When viewed in a light most favorable to the nonmoving party, the evidence establishes that there was time to warn or address the dangerous condition but that the premises owner did so ineffectually. Mr. Alcantar presented evidence showing the immediate arrival of the employee from the adjacent aisle after Mr. Alcantar's slip and fall, the employee's clear awareness of an existing spill prior to Mr. Alcantar's fall, the placement of the caution wet floor sign in the adjacent aisle, the presence of a mop and bucket, the soaked floors, the employee's wet shoes, and water trail on the floor. For purposes of summary judgment, there is sufficient evidence that Dollar General was aware of the dangerous conditions sufficiently before Mr. Alcantar's slip and fall such that Dollar General could have addressed the dangerous condition or at least warned of it. Therefore, even if this court were to assume for purposes of argument that Dollar General is correct with regard to the need for such a time window to establish notice or that the trial court is correct that such a window is necessary to establish duty, Mr. Alcantar, nevertheless, made a sufficient showing that Dollar General had such a time window when the evidence is viewed in a light most favorable to him as the nonmoving party.
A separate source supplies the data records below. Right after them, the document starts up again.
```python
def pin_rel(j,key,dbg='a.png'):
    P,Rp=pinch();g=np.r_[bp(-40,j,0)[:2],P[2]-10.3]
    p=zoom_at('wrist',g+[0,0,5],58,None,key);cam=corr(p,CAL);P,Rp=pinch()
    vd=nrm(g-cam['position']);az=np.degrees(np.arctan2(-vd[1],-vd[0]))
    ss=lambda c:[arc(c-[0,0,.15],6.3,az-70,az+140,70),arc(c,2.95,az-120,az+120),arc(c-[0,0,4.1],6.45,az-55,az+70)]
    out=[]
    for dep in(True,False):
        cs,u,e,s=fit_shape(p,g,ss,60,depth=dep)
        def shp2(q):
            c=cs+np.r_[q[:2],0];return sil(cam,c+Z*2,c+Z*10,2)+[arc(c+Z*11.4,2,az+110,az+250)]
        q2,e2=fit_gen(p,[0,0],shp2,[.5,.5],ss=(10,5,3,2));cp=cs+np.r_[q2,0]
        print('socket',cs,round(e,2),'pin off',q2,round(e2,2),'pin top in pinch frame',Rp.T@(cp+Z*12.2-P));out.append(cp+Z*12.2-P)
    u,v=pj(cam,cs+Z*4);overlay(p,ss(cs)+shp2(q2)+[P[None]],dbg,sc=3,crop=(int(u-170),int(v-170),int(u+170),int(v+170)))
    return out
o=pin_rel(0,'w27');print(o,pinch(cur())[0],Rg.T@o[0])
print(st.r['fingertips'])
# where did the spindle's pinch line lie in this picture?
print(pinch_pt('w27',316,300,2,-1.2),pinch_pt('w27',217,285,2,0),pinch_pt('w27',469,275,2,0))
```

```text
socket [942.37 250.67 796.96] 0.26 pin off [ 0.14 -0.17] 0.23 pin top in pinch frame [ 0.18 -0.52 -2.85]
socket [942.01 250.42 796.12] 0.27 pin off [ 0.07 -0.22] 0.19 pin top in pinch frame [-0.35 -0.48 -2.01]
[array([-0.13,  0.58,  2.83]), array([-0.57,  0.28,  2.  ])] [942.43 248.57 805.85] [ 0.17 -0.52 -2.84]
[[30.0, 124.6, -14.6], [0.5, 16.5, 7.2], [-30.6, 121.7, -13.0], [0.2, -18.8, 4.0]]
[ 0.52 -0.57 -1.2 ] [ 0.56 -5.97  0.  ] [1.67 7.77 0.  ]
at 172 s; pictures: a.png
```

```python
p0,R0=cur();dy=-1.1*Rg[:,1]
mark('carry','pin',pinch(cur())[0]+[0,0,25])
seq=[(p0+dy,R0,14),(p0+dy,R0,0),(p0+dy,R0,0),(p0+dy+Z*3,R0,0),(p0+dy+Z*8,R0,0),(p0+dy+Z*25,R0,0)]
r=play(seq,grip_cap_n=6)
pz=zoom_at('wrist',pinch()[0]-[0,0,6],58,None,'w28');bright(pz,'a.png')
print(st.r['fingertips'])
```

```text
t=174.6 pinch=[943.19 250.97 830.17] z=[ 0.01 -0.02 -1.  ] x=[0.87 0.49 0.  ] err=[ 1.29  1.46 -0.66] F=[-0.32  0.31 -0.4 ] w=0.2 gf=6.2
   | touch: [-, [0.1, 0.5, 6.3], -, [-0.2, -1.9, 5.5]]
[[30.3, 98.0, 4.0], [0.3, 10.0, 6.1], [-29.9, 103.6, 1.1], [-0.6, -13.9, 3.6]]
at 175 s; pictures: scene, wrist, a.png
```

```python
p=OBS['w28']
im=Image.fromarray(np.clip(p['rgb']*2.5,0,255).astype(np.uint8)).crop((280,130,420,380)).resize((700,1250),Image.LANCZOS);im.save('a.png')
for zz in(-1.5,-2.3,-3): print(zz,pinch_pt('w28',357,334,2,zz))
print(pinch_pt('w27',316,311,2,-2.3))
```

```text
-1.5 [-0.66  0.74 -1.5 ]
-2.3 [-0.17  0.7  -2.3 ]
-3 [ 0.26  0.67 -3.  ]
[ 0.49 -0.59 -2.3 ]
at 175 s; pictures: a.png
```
Accordingly, we conclude the trial court erred by granting summary judgment to Dollar General.
V.
In considering the arguments advanced on appeal and for the reasons discussed above, we reverse the judgment of the trial court. The costs of the appeal are taxed to the appellee, Dolgencorp LLC, for which execution may issue if necessary. The case is remanded for such further proceedings as may be necessary and consistent with this opinion.